Indikasi kontra pemberian imunisasi campak berlaku bagi mereka yang sedang
menderita demam tinggi, sedang mendapat terapi imunosupresi, hamil, memiliki riwayat
alergi, sedang memperoleh pengobatan imunoglobulin atau bahan-bahan berasal dari
darah (Soegeng Soegijanto, 2001).
Imunisasi pasif digunakan untuk pencegahan dan meringankan morbili. Dosis
serum dewasa 0,25 ml/kgBB yang diberikan maksimal 5 hari setelah terinfeksi, tetapi
semakin cepat semakin baik. Bila diberikan pada hari ke 9 atau 10 hanya akan sedikit
mengurangi gejala dan demam dapat muncul meskipun tidak terlalu berat.
Penatalaksanaan
Pengobatan bersifat suportif dan simptomatis, terdiri dari istirahat, pemberian
cairan yang cukup, suplemen nutrisi, antibiotik diberikan bila terjadi infeksi sekunder,
anti konvulsi apabila terjadi kejang, antipiretik bila demam, dan vitamin A 100.000 Unit
untuk anak usia 6 bulan hingga 1 tahun dan 200.000 Unit untuk anak usia >1 tahun.

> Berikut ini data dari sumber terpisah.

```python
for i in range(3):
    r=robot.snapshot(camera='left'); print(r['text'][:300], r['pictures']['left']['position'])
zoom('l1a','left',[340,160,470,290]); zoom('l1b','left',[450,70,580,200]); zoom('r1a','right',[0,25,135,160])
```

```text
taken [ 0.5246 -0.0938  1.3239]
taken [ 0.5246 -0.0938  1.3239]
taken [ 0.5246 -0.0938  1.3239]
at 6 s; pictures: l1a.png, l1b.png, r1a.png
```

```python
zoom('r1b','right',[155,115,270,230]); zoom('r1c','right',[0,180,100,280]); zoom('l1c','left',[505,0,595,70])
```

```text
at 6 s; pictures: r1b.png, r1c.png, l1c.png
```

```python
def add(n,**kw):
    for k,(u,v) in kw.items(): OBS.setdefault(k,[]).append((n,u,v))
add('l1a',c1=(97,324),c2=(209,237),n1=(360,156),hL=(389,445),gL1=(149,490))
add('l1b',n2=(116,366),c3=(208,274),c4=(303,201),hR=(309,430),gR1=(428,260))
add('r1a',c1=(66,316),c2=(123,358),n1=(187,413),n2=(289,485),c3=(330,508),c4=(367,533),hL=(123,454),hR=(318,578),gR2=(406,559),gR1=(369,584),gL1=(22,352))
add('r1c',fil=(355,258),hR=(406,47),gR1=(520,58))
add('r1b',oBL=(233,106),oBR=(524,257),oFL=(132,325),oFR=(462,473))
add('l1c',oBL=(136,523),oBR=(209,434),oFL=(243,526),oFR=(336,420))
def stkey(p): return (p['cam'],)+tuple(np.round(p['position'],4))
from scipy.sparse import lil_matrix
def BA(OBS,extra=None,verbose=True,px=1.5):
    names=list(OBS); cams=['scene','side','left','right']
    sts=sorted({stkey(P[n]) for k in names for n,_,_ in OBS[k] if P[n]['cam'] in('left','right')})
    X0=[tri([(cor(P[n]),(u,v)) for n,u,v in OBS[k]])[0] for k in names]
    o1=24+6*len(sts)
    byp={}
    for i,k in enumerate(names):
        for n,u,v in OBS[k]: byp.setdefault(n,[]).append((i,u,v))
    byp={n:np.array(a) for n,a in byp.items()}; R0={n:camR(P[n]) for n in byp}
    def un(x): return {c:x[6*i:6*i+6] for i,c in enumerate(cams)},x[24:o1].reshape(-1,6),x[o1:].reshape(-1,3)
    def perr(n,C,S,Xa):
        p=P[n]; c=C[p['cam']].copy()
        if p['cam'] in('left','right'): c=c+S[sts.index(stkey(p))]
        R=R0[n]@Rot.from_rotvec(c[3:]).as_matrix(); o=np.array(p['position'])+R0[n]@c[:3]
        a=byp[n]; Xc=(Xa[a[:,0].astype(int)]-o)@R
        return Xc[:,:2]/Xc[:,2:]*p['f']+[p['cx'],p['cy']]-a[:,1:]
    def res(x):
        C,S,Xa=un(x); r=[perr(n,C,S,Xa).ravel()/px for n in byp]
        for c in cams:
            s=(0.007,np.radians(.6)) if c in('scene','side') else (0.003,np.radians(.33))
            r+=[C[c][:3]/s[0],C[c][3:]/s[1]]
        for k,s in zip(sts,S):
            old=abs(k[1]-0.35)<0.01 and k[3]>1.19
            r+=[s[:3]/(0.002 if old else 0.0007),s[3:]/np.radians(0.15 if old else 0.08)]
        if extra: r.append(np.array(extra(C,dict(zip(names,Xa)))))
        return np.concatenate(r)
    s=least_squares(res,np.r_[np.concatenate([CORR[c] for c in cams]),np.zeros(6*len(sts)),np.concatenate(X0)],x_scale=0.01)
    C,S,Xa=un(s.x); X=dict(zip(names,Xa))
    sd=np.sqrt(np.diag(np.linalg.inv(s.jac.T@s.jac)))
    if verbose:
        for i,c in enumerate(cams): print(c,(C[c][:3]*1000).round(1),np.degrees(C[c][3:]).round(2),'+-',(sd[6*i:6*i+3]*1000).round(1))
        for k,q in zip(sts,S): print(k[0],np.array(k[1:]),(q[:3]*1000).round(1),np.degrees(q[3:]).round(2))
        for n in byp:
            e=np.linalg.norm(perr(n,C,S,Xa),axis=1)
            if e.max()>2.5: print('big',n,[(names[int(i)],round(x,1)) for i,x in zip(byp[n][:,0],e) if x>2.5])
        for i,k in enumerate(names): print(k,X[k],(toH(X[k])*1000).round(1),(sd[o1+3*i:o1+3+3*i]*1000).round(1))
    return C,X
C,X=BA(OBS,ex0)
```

Vitamin A diberikan untuk membantu pertumbuhan epitel saluran nafas yang rusak,
menurunkan morbiditas campak juga berguna untuk meningkatkan titer IgG dan jumlah
limfosit total (Cherry, 2004).
Indikasi rawat inap bila hiperpireksia (suhu >39,5C), dehidrasi, kejang, asupan
oral sulit atau adanya penyulit. Pengobatan dengan penyulit disesuaikan dengan penyulit
yang timbul (IDAI, 2004)
Pencegahan
Pencegahan terutama dengan melakukan imunisasi campak. Imunisasi Campak
di Indonesia termasuk Imunisasi dasar yang wajib diberikan terhadap anak usia 9 bulan
dengan ulangan saat anak berusia 6 tahun dan termasuk ke dalam program
pengembangan imunisasi (PPI). Imunisasi campak dapat pula diberikan bersama Mumps
dan Rubela (MMR) pada usia 12-15 bulan. Anak yang telah mendapat MMR tidak perlu
mendapat imunisasi campak ulangan pada usia 6 tahun. Pencegahan dengan cara isolasi
penderita kurang bermakna karena transmisi telah terjadi sebelum penyakit disadari dan
didiagnosis sebagai campak (IDAI, 2004).

Prognosis
Campak merupakan penyakit self limiting sehingga bila tanpa disertai dengan penyulit
maka prognosisnya baik (Rampengan, 1997).
Kesimpulan

Pencegahan penyakit campak dengan melakukan imunisasi terhadap bayi sangat


penting karena insidensi campak terutama pada anak usia <12 tahun.

DAFTAR PUSTAKA
Alan R. Tumbelaka. 2002. Pendekatan Diagnostik Penyakit Eksantema Akut dalam:
Sumarmo S. Poorwo Soedarmo, dkk. (ed.) Buku Ajar Ilmu Kesehatan Anak
Infeksi & Penyakit Tropis. Edisi I. Jakarta. Balai Penerbit FKUI. Hal. 113
Cherry J.D. 2004. Measles Virus. In: Feigin, Cherry, Demmler, Kaplan (eds) Textbook of
Pediatrics Infectious Disease. 5th edition. Vol 3. Philadelphia. Saunders. p.2283
2298

Phillips C.S. 1983. Measles. In: Behrman R.E., Vaughan V.C. (eds) Nelson Textbook of
Pediatrics. 12th edition. Japan. Igaku-Shoin/Saunders. p.743
Soegeng Soegijanto. 2001. Vaksinasi Campak. Dalam: I.G.N. Ranuh, dkk. (ed) Buku
Imunisasi di Indonesia. Jakarta. Pengurus Pusat Ikatan Dokter Anak Indonesia.
Hal. 105
Soegeng Soegijanto. 2002. Campak. dalam: Sumarmo S. Poorwo Soedarmo, dkk. (ed.)
Buku Ajar Ilmu Kesehatan Anak Infeksi & Penyakit Tropis. Edisi I. Jakarta.
Balai Penerbit FKUI. Hal. 125
T.H. Rampengan, I.R. Laurentz. 1997. Penyakit Infeksi Tropik pada Anak. Jakarta.